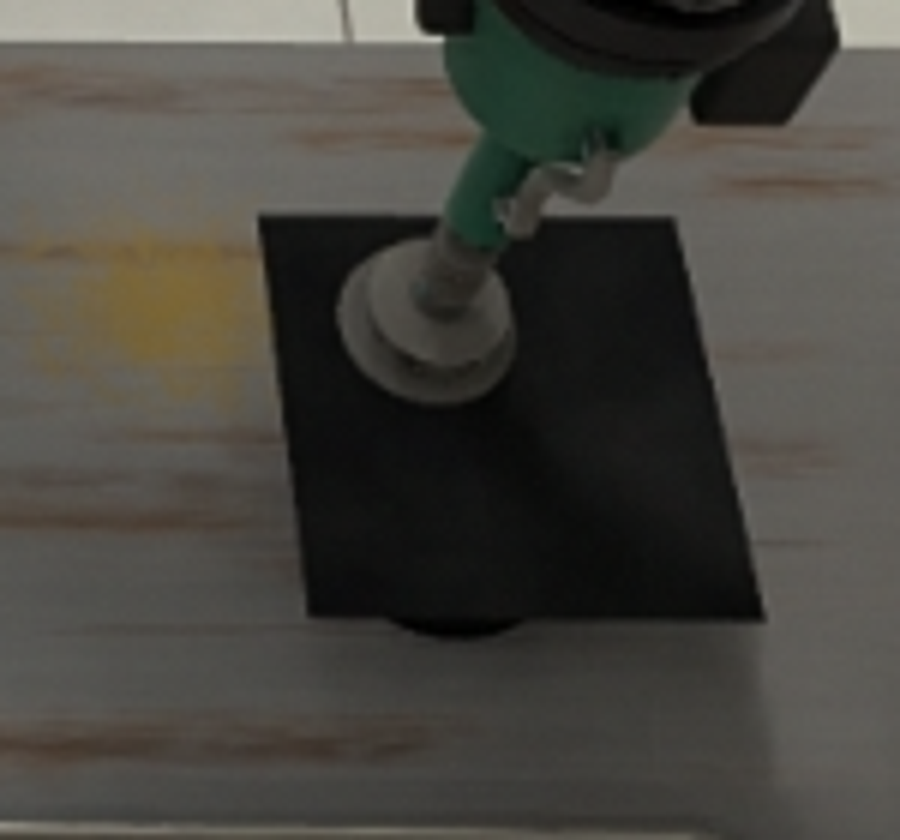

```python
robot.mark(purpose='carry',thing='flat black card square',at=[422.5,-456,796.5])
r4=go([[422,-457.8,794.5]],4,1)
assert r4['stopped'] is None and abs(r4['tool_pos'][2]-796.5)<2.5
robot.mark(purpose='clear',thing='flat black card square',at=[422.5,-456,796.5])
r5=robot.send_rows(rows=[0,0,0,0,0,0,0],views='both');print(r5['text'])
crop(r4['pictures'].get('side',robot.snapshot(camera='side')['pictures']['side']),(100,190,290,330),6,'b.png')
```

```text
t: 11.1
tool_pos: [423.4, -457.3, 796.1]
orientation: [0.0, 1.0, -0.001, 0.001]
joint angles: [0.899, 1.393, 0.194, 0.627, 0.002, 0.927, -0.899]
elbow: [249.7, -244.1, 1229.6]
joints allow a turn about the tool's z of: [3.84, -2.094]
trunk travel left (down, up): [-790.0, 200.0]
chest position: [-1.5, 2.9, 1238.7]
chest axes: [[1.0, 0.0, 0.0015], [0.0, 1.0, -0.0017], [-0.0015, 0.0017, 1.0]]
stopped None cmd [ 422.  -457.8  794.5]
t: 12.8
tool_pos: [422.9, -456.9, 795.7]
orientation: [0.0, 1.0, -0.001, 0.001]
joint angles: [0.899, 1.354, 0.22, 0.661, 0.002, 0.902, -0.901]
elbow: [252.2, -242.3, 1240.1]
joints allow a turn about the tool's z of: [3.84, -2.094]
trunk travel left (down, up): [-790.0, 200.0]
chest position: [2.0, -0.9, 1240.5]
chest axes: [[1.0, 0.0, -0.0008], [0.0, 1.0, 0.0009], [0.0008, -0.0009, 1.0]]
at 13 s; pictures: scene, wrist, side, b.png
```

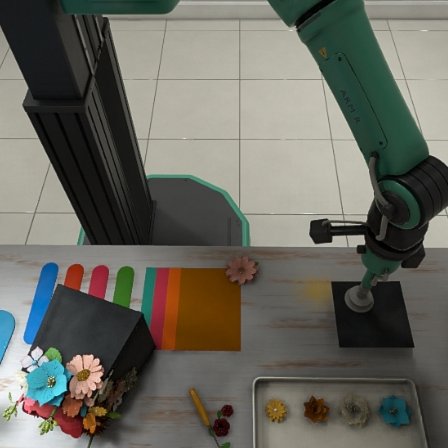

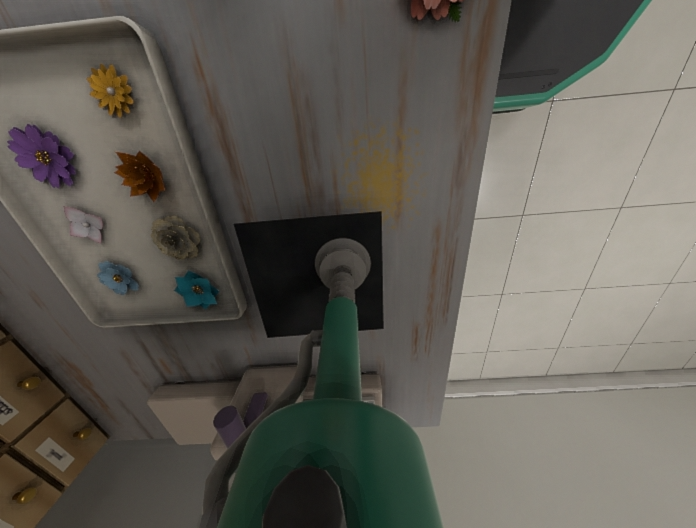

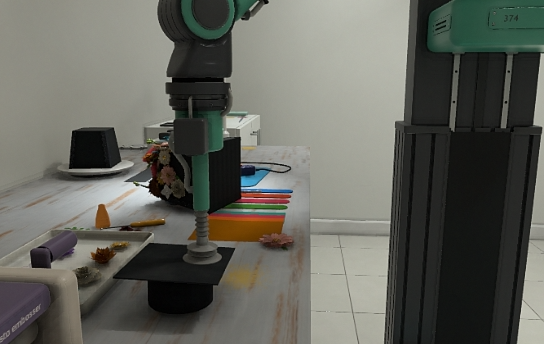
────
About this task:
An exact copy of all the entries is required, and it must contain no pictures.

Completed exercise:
```python
robot.mark(purpose='carry',thing='flat black card square',at=[422.5,-456,796.5])
r4=go([[422,-457.8,794.5]],4,1)
assert r4['stopped'] is None and abs(r4['tool_pos'][2]-796.5)<2.5
robot.mark(purpose='clear',thing='flat black card square',at=[422.5,-456,796.5])
r5=robot.send_rows(rows=[0,0,0,0,0,0,0],views='both');print(r5['text'])
crop(r4['pictures'].get('side',robot.snapshot(camera='side')['pictures']['side']),(100,190,290,330),6,'b.png')
```

```text
t: 11.1
tool_pos: [423.4, -457.3, 796.1]
orientation: [0.0, 1.0, -0.001, 0.001]
joint angles: [0.899, 1.393, 0.194, 0.627, 0.002, 0.927, -0.899]
elbow: [249.7, -244.1, 1229.6]
joints allow a turn about the tool's z of: [3.84, -2.094]
trunk travel left (down, up): [-790.0, 200.0]
chest position: [-1.5, 2.9, 1238.7]
chest axes: [[1.0, 0.0, 0.0015], [0.0, 1.0, -0.0017], [-0.0015, 0.0017, 1.0]]
stopped None cmd [ 422.  -457.8  794.5]
t: 12.8
tool_pos: [422.9, -456.9, 795.7]
orientation: [0.0, 1.0, -0.001, 0.001]
joint angles: [0.899, 1.354, 0.22, 0.661, 0.002, 0.902, -0.901]
elbow: [252.2, -242.3, 1240.1]
joints allow a turn about the tool's z of: [3.84, -2.094]
trunk travel left (down, up): [-790.0, 200.0]
chest position: [2.0, -0.9, 1240.5]
chest axes: [[1.0, 0.0, -0.0008], [0.0, 1.0, 0.0009], [0.0008, -0.0009, 1.0]]
at 13 s; pictures: scene, wrist, side, b.png
```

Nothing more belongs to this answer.